What it is: Elasticity arc (arc elasticity) is a measure of elasticity based on the midpoint of the two points. If you measure the price elasticity of a product, it is the percentage change in quantity demanded divided by the percentage change in price between two points.
The arc elasticity produces the same elasticity value whether the price moves up or down to a certain level. We use the mean as the denominator to calculate changes in changes in quantity demanded and in price. Thus, the difference between the starting and ending points does not affect the calculation results.
Why is arc elasticity important
You can measure the responsiveness of quantity demanded to changes in price even if you do not have information about the entire demand curve . To calculate elasticity, you can use two observations of price and quantity demanded.
This method produces a consistent value of elasticity, regardless of whether the price is rising or falling. That’s because we use the two-point average as the denominator, both for the price and for the quantity demanded.
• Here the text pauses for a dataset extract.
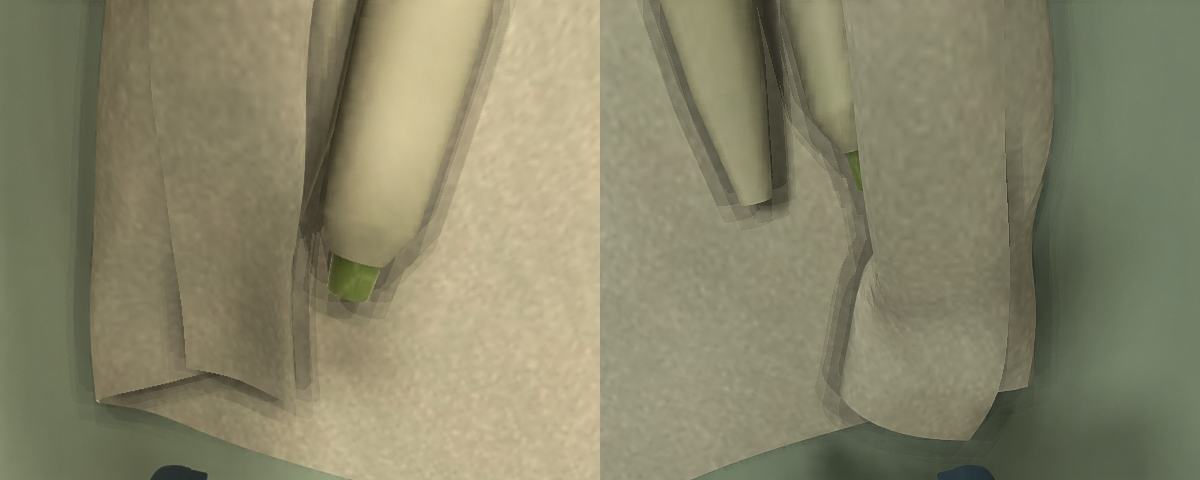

Calculating arc elasticity
You must have two records for the price and quantity demanded. To calculate the percentage change, you subtract the difference between the two data points and divide by the respective midpoint. Mathematically, the arc elasticity formula is as follows:
Take a simple example. The price of a product decreases from $7 to $6. As a result, the quantity demanded increases from 18 to 20 units.
From this case, we can calculate the price elasticity of demand for the product as follows:
Elasticity = [(20 – 18)/((20+18)/2)]/ [(6-7)/((6+7)/2)] = 0.68
The difference between arc elasticity and point elasticity
We can use two ways to calculate the elasticity of demand, the point elasticity and the arc elasticity. Under point elasticity, you need a mathematical function (demand curve) to define the relationship between price and quantity demanded. You cannot calculate the point elastic directly because it produces a bias. Therefore, you have to find it through statistical inference from actual observations.
On the other hand, you can measure arc elasticity directly and don’t need such a mathematical function. To do so you need two points of view for price and quantity demanded.
Furthermore, arc elasticity overcomes the weakness in point elasticity. When you calculate the elasticity at two different points using the point elasticity, you are likely to come up with different numbers.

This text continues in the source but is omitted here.